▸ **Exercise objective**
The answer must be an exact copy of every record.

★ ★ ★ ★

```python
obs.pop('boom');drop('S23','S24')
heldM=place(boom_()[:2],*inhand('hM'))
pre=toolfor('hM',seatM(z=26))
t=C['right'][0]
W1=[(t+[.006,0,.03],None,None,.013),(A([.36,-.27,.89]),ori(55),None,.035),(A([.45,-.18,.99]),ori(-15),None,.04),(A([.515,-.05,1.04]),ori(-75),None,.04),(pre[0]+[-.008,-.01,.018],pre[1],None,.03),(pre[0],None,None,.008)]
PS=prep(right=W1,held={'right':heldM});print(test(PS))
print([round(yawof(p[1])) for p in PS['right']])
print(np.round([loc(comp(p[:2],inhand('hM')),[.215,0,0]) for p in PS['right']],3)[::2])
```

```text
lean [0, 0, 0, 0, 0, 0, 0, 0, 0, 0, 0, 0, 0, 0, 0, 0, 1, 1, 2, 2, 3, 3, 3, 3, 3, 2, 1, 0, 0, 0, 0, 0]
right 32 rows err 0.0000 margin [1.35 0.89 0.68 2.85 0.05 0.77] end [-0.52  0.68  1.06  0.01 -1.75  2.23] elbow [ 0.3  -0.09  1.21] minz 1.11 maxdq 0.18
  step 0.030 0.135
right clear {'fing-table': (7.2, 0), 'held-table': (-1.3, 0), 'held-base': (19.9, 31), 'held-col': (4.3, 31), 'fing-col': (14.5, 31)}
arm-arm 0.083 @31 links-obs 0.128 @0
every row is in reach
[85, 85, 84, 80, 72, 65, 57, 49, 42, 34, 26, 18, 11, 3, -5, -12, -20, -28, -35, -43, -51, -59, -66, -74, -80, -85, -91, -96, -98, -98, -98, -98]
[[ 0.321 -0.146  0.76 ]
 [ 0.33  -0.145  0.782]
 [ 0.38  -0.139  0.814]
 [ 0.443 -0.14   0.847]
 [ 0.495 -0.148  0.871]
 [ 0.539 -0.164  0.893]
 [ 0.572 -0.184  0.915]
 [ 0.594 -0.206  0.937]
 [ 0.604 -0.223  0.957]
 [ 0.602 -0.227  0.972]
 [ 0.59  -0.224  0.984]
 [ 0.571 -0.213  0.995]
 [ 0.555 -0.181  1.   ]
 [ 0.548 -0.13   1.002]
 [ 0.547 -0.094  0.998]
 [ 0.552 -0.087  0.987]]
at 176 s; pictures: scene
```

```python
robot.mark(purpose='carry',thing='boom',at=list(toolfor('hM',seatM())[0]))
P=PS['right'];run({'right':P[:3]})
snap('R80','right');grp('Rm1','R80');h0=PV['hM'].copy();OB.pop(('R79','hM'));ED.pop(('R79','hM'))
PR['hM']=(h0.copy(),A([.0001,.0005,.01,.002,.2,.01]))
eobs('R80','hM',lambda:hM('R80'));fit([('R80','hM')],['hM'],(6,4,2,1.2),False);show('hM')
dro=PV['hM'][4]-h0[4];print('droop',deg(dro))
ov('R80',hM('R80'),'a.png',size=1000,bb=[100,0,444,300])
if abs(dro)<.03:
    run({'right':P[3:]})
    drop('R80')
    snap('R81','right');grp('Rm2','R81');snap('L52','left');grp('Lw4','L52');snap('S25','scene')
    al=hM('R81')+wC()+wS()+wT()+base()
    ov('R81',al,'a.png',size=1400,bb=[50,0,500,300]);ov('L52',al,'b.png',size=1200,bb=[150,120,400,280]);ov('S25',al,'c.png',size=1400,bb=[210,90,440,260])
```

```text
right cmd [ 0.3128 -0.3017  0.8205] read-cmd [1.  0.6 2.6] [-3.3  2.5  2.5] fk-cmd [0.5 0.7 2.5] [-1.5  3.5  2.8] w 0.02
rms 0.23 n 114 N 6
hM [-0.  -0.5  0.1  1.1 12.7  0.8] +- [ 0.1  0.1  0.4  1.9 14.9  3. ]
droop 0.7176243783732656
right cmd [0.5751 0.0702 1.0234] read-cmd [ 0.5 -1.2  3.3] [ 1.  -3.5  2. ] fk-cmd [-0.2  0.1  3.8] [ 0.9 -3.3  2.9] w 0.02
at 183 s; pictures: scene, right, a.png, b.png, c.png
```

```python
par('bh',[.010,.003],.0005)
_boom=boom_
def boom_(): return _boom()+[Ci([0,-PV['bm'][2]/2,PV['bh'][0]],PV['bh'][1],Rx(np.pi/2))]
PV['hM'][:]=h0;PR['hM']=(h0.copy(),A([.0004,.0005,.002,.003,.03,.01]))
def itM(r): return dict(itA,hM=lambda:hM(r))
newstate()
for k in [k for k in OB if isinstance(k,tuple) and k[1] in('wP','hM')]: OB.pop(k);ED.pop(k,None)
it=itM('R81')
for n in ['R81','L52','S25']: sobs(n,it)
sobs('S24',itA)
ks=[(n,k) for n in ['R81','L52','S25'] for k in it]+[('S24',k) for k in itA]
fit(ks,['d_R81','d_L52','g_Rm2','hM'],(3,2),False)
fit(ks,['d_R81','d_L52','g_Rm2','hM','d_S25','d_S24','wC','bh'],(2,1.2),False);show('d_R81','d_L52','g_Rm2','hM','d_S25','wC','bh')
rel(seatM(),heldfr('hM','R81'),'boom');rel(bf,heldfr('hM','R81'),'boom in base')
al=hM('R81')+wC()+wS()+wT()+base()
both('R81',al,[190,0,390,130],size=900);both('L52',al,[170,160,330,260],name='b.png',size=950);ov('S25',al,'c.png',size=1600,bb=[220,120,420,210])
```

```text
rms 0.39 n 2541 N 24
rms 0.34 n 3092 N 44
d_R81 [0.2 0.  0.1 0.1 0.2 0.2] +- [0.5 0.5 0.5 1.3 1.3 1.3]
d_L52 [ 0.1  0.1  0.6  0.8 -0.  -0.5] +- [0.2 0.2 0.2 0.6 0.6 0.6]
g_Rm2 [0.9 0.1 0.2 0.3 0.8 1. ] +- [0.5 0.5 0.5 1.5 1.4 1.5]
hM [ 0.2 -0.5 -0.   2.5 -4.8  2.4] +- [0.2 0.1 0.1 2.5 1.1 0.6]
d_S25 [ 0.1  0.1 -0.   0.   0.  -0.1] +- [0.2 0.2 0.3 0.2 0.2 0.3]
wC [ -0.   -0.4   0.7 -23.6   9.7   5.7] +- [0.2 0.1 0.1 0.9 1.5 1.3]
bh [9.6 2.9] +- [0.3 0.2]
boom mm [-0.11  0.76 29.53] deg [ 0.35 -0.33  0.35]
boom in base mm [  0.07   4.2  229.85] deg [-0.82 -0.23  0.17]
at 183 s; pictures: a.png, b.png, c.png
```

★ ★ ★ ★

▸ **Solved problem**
```python
obs.pop('boom');drop('S23','S24')
heldM=place(boom_()[:2],*inhand('hM'))
pre=toolfor('hM',seatM(z=26))
t=C['right'][0]
W1=[(t+[.006,0,.03],None,None,.013),(A([.36,-.27,.89]),ori(55),None,.035),(A([.45,-.18,.99]),ori(-15),None,.04),(A([.515,-.05,1.04]),ori(-75),None,.04),(pre[0]+[-.008,-.01,.018],pre[1],None,.03),(pre[0],None,None,.008)]
PS=prep(right=W1,held={'right':heldM});print(test(PS))
print([round(yawof(p[1])) for p in PS['right']])
print(np.round([loc(comp(p[:2],inhand('hM')),[.215,0,0]) for p in PS['right']],3)[::2])
```

```text
lean [0, 0, 0, 0, 0, 0, 0, 0, 0, 0, 0, 0, 0, 0, 0, 0, 1, 1, 2, 2, 3, 3, 3, 3, 3, 2, 1, 0, 0, 0, 0, 0]
right 32 rows err 0.0000 margin [1.35 0.89 0.68 2.85 0.05 0.77] end [-0.52  0.68  1.06  0.01 -1.75  2.23] elbow [ 0.3  -0.09  1.21] minz 1.11 maxdq 0.18
  step 0.030 0.135
right clear {'fing-table': (7.2, 0), 'held-table': (-1.3, 0), 'held-base': (19.9, 31), 'held-col': (4.3, 31), 'fing-col': (14.5, 31)}
arm-arm 0.083 @31 links-obs 0.128 @0
every row is in reach
[85, 85, 84, 80, 72, 65, 57, 49, 42, 34, 26, 18, 11, 3, -5, -12, -20, -28, -35, -43, -51, -59, -66, -74, -80, -85, -91, -96, -98, -98, -98, -98]
[[ 0.321 -0.146  0.76 ]
 [ 0.33  -0.145  0.782]
 [ 0.38  -0.139  0.814]
 [ 0.443 -0.14   0.847]
 [ 0.495 -0.148  0.871]
 [ 0.539 -0.164  0.893]
 [ 0.572 -0.184  0.915]
 [ 0.594 -0.206  0.937]
 [ 0.604 -0.223  0.957]
 [ 0.602 -0.227  0.972]
 [ 0.59  -0.224  0.984]
 [ 0.571 -0.213  0.995]
 [ 0.555 -0.181  1.   ]
 [ 0.548 -0.13   1.002]
 [ 0.547 -0.094  0.998]
 [ 0.552 -0.087  0.987]]
at 176 s; pictures: scene
```

```python
robot.mark(purpose='carry',thing='boom',at=list(toolfor('hM',seatM())[0]))
P=PS['right'];run({'right':P[:3]})
snap('R80','right');grp('Rm1','R80');h0=PV['hM'].copy();OB.pop(('R79','hM'));ED.pop(('R79','hM'))
PR['hM']=(h0.copy(),A([.0001,.0005,.01,.002,.2,.01]))
eobs('R80','hM',lambda:hM('R80'));fit([('R80','hM')],['hM'],(6,4,2,1.2),False);show('hM')
dro=PV['hM'][4]-h0[4];print('droop',deg(dro))
ov('R80',hM('R80'),'a.png',size=1000,bb=[100,0,444,300])
if abs(dro)<.03:
    run({'right':P[3:]})
    drop('R80')
    snap('R81','right');grp('Rm2','R81');snap('L52','left');grp('Lw4','L52');snap('S25','scene')
    al=hM('R81')+wC()+wS()+wT()+base()
    ov('R81',al,'a.png',size=1400,bb=[50,0,500,300]);ov('L52',al,'b.png',size=1200,bb=[150,120,400,280]);ov('S25',al,'c.png',size=1400,bb=[210,90,440,260])
```

```text
right cmd [ 0.3128 -0.3017  0.8205] read-cmd [1.  0.6 2.6] [-3.3  2.5  2.5] fk-cmd [0.5 0.7 2.5] [-1.5  3.5  2.8] w 0.02
rms 0.23 n 114 N 6
hM [-0.  -0.5  0.1  1.1 12.7  0.8] +- [ 0.1  0.1  0.4  1.9 14.9  3. ]
droop 0.7176243783732656
right cmd [0.5751 0.0702 1.0234] read-cmd [ 0.5 -1.2  3.3] [ 1.  -3.5  2. ] fk-cmd [-0.2  0.1  3.8] [ 0.9 -3.3  2.9] w 0.02
at 183 s; pictures: scene, right, a.png, b.png, c.png
```

```python
par('bh',[.010,.003],.0005)
_boom=boom_
def boom_(): return _boom()+[Ci([0,-PV['bm'][2]/2,PV['bh'][0]],PV['bh'][1],Rx(np.pi/2))]
PV['hM'][:]=h0;PR['hM']=(h0.copy(),A([.0004,.0005,.002,.003,.03,.01]))
def itM(r): return dict(itA,hM=lambda:hM(r))
newstate()
for k in [k for k in OB if isinstance(k,tuple) and k[1] in('wP','hM')]: OB.pop(k);ED.pop(k,None)
it=itM('R81')
for n in ['R81','L52','S25']: sobs(n,it)
sobs('S24',itA)
ks=[(n,k) for n in ['R81','L52','S25'] for k in it]+[('S24',k) for k in itA]
fit(ks,['d_R81','d_L52','g_Rm2','hM'],(3,2),False)
fit(ks,['d_R81','d_L52','g_Rm2','hM','d_S25','d_S24','wC','bh'],(2,1.2),False);show('d_R81','d_L52','g_Rm2','hM','d_S25','wC','bh')
rel(seatM(),heldfr('hM','R81'),'boom');rel(bf,heldfr('hM','R81'),'boom in base')
al=hM('R81')+wC()+wS()+wT()+base()
both('R81',al,[190,0,390,130],size=900);both('L52',al,[170,160,330,260],name='b.png',size=950);ov('S25',al,'c.png',size=1600,bb=[220,120,420,210])
```

```text
rms 0.39 n 2541 N 24
rms 0.34 n 3092 N 44
d_R81 [0.2 0.  0.1 0.1 0.2 0.2] +- [0.5 0.5 0.5 1.3 1.3 1.3]
d_L52 [ 0.1  0.1  0.6  0.8 -0.  -0.5] +- [0.2 0.2 0.2 0.6 0.6 0.6]
g_Rm2 [0.9 0.1 0.2 0.3 0.8 1. ] +- [0.5 0.5 0.5 1.5 1.4 1.5]
hM [ 0.2 -0.5 -0.   2.5 -4.8  2.4] +- [0.2 0.1 0.1 2.5 1.1 0.6]
d_S25 [ 0.1  0.1 -0.   0.   0.  -0.1] +- [0.2 0.2 0.3 0.2 0.2 0.3]
wC [ -0.   -0.4   0.7 -23.6   9.7   5.7] +- [0.2 0.1 0.1 0.9 1.5 1.3]
bh [9.6 2.9] +- [0.3 0.2]
boom mm [-0.11  0.76 29.53] deg [ 0.35 -0.33  0.35]
boom in base mm [  0.07   4.2  229.85] deg [-0.82 -0.23  0.17]
at 183 s; pictures: a.png, b.png, c.png
```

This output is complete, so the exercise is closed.